# Equivalence of Metrics

1. Jan 27, 2008

### jjou

Show equivalence of family of metrics on $$\Re^n$$: $$\rho^{(p)}:(x,y)\rightleftharpoons(\sum_{i=1}^{n}|x_i-y_i|^p)^{\frac{1}{p}}$$ for $$p\geq1$$

The attempt at a solution
Want to show for $$p,q\geq1$$, $$p\neq q$$, that $$\rho^{(p)}$$ and $$\rho^{(q)}$$ generate the same topology. I tried two methods:

1. Show that a set is open in $$(\Re^n,\rho^{(p)})$$ iff it is open in $$(\Re^n,\rho^{(q)})$$.

2. Show that the bases are equivalent (an element of the base of the topology generated by $$\rho^{(p)}$$ is a union of elements of the base of the topology generated by $$\rho^{(q)}$$.

Both reduced down to considering, for a fixed $$x_0\in\Re^n$$ and $$r_p$$, the set $$B_{r_p}(x_0)=\{x\in\Re^n|\rho^{(p)}(x,x_0)<r_p\}$$. Then fix a point $$y\in B_{r_p}(x_0)$$ and show there exists a $$r_q$$ such that:

for any u satisfying $$\rho^{(q)}(u,y)<r_q$$, u also satisfies $$\rho^{(p)}(u,y)<r_p-\rho^{(p)}(y,x_0)$$. Ie. that any point in $$B_{r_q}(y)$$ is also in $$B_{r_p}(x_0)$$.

Also tried to get ideas by simplifying problem to $$\Re^2$$ with p=1 and p=2. Was not very illuminating since I was still stuck working with the same expressions.

----

Another method is to show that for any $$x,y\in\Re^n$$ there exists $$c,C>0$$ such that:
$$c\rho^{(p)}(x,y)\leq\rho^{(q)}(x,y)\leq C\rho^{(p)}(x,y)$$
Ie. that:
$$c(\sum_{i=1}^{n}|x_i-y_i|^p)^{\frac{1}{p}}\leq(\sum_{i=1}^{n}|x_i-y_i|^q)^{\frac{1}{q}}\leq C(\sum_{i=1}^{n}|x_i-y_i|^p)^{\frac{1}{p}}$$

I didn't know whether to attempt to show both inequalities at once or separately, but either way, I'm not sure how to manipulate all the exponents and absolute values...

2. Jan 27, 2008

### morphism

Each of these metrics comes from a norm, and as such, they are all equivalent because R^n is finite dimensional.

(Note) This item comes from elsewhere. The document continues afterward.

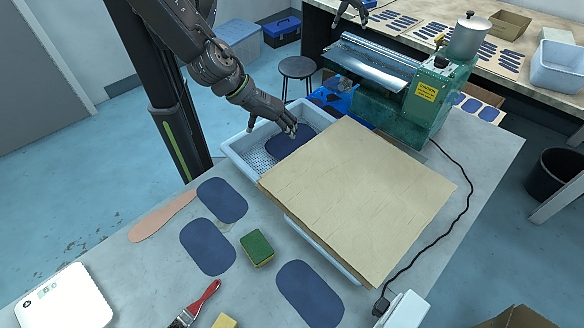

If you don't know this, then I suggest you prove each of the metrics is equivalent to $\rho^{(1)}$. Holder's inequality will be useful here, because we can write (for p>1):

$$\sum |x_i - y_i| \leq \left(\sum |x_i - y_i|^p\right)^{1/p} \left(\sum 1^{p/(p-1)}\right)^{(p-1)/p}$$

3. Jan 27, 2008

### jjou

Thank you so much! Very simple solution using Holder's, if I'm not wrong...

Using $$c(\sum_{i=1}^{n}|x_i-y_i|^p)^{\frac{1}{p}}\leq(\sum_{i=1}^{n}|x_i-y_i|^q)^{\frac{1}{q}}\leq C(\sum_{i=1}^{n}|x_i-y_i|^p)^{\frac{1}{p}}$$, take
c=1 and $$C=\left(\sum 1^{p/(p-1)}\right)^{(p-1)/p}=n^{(p-1)/p}$$.

The first inequality holds iff $$c^p(\sum_{i=1}^{n}|x_i-y_i|^p)\leq(\sum_{i=1}^{n}|x_i-y_i|)^p$$ which is obviously true by expansion.

The second inequality fulfills Holder's.

Yes?

Again, thanks so much! :)

4. Jan 27, 2008

### morphism

Looks good (as long as that 'q' is actually a '1'!).